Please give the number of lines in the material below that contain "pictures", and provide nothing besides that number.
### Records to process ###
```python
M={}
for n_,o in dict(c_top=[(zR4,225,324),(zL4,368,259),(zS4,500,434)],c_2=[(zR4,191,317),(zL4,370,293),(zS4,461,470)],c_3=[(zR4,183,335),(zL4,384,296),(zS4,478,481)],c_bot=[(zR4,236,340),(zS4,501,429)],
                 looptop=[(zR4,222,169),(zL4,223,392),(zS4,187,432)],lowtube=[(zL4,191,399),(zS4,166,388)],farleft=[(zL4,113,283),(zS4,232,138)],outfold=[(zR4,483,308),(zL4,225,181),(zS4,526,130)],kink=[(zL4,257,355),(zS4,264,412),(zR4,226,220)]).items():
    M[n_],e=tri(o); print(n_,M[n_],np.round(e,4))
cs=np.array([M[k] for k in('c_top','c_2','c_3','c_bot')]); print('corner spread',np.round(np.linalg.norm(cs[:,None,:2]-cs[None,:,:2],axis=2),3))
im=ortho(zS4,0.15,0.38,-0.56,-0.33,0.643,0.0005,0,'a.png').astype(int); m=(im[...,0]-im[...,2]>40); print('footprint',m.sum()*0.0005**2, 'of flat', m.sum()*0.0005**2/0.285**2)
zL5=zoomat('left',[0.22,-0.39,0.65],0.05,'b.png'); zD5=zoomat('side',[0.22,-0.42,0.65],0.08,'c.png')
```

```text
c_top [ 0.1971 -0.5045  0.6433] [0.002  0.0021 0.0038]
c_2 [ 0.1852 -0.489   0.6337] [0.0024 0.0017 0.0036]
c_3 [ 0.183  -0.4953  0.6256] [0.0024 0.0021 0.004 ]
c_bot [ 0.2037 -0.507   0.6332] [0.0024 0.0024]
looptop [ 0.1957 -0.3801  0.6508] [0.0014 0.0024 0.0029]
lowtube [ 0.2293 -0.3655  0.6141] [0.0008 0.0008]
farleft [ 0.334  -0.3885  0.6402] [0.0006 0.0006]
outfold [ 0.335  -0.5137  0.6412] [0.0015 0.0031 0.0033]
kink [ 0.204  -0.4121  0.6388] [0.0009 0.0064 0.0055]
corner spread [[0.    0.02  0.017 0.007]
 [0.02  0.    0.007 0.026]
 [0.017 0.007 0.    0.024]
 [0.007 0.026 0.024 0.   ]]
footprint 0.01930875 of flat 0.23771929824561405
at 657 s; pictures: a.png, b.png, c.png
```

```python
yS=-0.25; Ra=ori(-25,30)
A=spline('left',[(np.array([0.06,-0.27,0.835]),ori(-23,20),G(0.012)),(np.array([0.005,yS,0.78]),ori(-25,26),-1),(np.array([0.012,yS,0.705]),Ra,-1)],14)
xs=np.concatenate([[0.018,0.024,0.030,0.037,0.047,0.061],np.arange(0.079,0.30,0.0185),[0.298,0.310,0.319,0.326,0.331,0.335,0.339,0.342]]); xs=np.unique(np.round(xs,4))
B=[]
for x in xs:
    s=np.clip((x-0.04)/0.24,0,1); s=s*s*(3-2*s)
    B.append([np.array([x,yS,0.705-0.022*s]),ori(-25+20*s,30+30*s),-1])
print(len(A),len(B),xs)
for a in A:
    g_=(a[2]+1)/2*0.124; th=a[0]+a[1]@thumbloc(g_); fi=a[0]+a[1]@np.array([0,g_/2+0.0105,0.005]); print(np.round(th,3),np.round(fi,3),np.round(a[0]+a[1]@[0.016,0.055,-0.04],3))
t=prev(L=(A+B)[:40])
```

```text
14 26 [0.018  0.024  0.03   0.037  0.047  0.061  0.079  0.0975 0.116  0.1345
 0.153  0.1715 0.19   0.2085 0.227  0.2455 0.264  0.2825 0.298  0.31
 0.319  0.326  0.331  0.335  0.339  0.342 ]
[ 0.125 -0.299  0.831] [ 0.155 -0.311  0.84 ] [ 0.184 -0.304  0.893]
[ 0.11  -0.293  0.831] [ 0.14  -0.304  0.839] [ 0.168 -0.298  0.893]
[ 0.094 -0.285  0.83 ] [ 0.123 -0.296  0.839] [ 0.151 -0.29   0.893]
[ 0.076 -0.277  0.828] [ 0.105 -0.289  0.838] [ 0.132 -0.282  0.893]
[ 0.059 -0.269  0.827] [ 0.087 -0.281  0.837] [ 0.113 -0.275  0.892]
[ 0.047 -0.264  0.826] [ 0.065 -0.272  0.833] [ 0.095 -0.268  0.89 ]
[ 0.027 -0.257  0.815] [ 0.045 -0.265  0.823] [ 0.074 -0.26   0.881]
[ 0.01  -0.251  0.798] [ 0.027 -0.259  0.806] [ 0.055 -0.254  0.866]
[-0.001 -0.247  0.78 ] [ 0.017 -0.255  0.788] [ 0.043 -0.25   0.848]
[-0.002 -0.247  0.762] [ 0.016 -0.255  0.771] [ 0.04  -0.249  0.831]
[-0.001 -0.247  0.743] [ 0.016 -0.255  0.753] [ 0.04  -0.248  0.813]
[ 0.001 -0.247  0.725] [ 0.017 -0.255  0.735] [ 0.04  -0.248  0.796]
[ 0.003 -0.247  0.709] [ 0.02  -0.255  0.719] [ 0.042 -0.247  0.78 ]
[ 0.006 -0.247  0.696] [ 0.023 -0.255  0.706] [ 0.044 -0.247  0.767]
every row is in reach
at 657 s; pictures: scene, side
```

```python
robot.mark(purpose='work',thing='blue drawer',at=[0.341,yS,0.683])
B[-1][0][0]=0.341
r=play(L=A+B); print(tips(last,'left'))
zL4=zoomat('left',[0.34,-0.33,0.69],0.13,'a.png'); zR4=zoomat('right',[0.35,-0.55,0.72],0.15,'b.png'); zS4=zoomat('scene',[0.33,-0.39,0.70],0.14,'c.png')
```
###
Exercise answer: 2